ステンレス、最高値更新の勢い

建築物の外装材や厨房(ちゅうぼう)器具など、日常生活にもなじみの深いステンレスの騰勢が止まらない。指標品種であるニッケル系SUS304(厚さ2ミリ)の市中価格は現在、東京・大阪とも1トン44万―45万円。年初に比べると実に1.5倍だ。世界的な需要増を映して鋼材価格全般が上昇基調をたどっているが、ステンレス鋼の値上がりはその中でも群を抜く。

ちなみにこれまでの国内最高値は1980年7月につけた53万5000円。すでに国内最大手の新日鉄住金ステンレス(東京・中央)は10月契約分(11―12月出荷)について販売価格を前月比2万5000円高の1トン51万円にすると表明した。このため、市中価格は年内にも過去最高値を更新する可能性が高まってきた。

ステンレス価格上昇の最大要因が原料となるニッケルの高騰だ。世界的な非鉄金属への投資熱から昨年10月を直近の底に、その後はほぼ一本調子で上昇。現在は1ポンド14ドル台と、昨年10月につけた底値の3倍弱。銅や亜鉛など他の非鉄金属の値上がりはやや一服感があるが、ニッケルについては「いまだに天井が見えない」との声が支配的だ。

投機資金がニッケルの高騰を招いた側面はあるが、一方で実需が伴っているのも事実だ。特に欧州では需給が逼迫(ひっぱく)。中東でもオイルマネーによる石油プラントや海水淡水化プラントなどの需要が好調だ。欧州の好調な需要が中国をはじめとするアジアからの欧州向け輸出増を招き、さらに日本からアジアへの輸出増につながるという循環をもたらしている。日本からのアジア向け輸出価格も現在は1トン4000ドル超と、こちらも年初の1.5倍だ。

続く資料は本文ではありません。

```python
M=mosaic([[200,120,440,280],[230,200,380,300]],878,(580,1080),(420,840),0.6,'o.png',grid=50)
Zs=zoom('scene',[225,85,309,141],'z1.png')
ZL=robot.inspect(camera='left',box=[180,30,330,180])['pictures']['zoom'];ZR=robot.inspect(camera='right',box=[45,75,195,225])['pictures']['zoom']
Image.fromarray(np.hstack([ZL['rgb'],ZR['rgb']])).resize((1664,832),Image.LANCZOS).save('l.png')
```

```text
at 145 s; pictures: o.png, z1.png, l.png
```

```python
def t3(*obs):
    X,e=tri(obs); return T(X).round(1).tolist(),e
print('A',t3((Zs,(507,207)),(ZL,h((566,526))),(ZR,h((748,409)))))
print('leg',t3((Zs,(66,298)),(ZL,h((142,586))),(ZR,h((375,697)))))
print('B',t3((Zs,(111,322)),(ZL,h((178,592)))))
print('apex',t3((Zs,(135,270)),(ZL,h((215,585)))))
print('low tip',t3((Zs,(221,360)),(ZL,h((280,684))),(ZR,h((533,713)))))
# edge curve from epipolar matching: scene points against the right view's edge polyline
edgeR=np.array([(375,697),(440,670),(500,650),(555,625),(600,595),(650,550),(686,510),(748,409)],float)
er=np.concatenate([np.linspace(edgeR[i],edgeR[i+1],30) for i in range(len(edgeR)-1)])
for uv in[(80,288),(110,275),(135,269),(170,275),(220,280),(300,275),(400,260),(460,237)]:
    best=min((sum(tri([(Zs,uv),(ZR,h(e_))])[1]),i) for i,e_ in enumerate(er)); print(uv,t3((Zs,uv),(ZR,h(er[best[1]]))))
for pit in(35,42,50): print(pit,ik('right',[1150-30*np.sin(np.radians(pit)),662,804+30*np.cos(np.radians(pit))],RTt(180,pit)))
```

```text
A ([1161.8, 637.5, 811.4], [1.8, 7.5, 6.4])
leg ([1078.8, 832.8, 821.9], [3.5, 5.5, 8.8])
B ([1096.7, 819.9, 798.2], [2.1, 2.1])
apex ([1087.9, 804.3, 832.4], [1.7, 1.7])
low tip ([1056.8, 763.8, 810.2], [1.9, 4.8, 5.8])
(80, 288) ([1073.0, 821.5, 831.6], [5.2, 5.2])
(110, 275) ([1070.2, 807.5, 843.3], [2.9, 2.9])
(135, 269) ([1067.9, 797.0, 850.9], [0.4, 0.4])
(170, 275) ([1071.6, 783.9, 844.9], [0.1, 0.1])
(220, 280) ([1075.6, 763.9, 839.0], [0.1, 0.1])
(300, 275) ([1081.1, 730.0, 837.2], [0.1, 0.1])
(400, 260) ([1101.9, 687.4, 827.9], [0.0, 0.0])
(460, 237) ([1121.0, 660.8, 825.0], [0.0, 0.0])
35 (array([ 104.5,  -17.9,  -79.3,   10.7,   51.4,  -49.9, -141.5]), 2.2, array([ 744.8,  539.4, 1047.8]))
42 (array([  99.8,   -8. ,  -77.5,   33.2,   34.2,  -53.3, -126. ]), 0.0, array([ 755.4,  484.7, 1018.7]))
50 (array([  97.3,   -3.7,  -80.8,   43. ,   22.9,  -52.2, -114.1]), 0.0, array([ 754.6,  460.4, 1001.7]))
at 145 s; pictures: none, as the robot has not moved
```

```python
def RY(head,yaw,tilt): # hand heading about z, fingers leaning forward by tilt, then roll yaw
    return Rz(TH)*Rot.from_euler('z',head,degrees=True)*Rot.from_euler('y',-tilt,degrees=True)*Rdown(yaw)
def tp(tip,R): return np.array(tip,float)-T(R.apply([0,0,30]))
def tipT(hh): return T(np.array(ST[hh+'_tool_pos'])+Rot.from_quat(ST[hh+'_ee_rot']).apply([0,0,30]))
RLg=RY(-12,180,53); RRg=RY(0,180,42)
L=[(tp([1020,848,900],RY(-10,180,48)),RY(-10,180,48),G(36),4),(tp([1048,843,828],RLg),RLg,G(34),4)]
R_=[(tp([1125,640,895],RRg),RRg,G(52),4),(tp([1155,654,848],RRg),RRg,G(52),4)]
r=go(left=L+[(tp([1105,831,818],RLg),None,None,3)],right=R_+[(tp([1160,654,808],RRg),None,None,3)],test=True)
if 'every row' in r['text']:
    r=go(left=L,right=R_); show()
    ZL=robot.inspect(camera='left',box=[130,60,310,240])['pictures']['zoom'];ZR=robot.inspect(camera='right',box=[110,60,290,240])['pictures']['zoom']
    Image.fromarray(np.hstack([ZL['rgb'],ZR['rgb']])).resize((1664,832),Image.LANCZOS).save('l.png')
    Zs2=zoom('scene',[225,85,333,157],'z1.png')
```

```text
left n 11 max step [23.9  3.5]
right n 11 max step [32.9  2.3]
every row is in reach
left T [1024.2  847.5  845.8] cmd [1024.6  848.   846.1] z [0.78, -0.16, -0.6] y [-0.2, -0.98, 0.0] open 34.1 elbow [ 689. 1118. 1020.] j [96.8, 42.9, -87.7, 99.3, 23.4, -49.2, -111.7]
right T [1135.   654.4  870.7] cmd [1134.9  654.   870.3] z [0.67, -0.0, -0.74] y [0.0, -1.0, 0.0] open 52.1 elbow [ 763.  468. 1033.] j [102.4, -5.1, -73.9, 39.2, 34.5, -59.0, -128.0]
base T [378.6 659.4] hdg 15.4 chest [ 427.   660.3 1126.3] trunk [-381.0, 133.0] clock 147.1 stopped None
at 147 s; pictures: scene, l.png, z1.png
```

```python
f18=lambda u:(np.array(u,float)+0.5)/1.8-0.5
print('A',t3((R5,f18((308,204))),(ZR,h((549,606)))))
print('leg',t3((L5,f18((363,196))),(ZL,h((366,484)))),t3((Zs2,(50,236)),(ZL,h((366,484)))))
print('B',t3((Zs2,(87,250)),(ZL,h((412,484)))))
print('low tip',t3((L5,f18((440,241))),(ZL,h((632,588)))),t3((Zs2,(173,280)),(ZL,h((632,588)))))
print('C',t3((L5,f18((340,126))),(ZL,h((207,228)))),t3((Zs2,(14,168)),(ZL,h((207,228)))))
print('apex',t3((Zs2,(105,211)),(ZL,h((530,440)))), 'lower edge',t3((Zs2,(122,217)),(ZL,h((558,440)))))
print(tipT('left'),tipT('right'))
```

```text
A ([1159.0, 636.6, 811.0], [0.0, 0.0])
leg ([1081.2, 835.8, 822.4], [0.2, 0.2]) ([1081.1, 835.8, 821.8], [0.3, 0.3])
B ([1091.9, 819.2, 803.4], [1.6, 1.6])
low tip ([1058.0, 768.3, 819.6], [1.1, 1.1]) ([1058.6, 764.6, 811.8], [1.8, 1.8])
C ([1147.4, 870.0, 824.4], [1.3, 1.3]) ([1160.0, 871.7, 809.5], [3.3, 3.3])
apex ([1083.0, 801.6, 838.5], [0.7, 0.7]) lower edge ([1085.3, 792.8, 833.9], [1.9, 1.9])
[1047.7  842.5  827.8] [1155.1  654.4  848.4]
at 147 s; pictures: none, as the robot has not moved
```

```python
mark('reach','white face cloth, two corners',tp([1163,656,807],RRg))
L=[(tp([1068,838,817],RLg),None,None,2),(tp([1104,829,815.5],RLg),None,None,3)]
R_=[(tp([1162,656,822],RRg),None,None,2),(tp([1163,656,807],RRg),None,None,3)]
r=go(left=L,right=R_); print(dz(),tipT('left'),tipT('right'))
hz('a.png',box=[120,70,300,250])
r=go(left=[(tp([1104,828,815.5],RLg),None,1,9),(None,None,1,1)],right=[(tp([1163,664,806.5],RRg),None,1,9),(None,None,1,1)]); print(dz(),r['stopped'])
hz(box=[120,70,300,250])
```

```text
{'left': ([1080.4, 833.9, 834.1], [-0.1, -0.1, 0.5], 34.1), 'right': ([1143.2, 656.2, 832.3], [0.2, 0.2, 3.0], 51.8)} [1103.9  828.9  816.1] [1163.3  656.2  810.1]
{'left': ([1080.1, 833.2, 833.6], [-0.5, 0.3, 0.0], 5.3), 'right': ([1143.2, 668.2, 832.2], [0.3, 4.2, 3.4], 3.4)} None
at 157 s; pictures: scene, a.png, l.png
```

国際ステンレス鋼フォーラム(ISSF)が10月にまとめた2006年の世界のステンレス粗鋼生産見通しは前年比14%増の2780万トン。過去最高値水準にもかかわらず年率約6%の成長性を見込んでいる。業界では来年以降、中国の能力増強に伴う需給緩和を懸念する「2006年問題」がトピックスとなっているが、現在の旺盛な需要はそれさえかき消してしまうほどだ。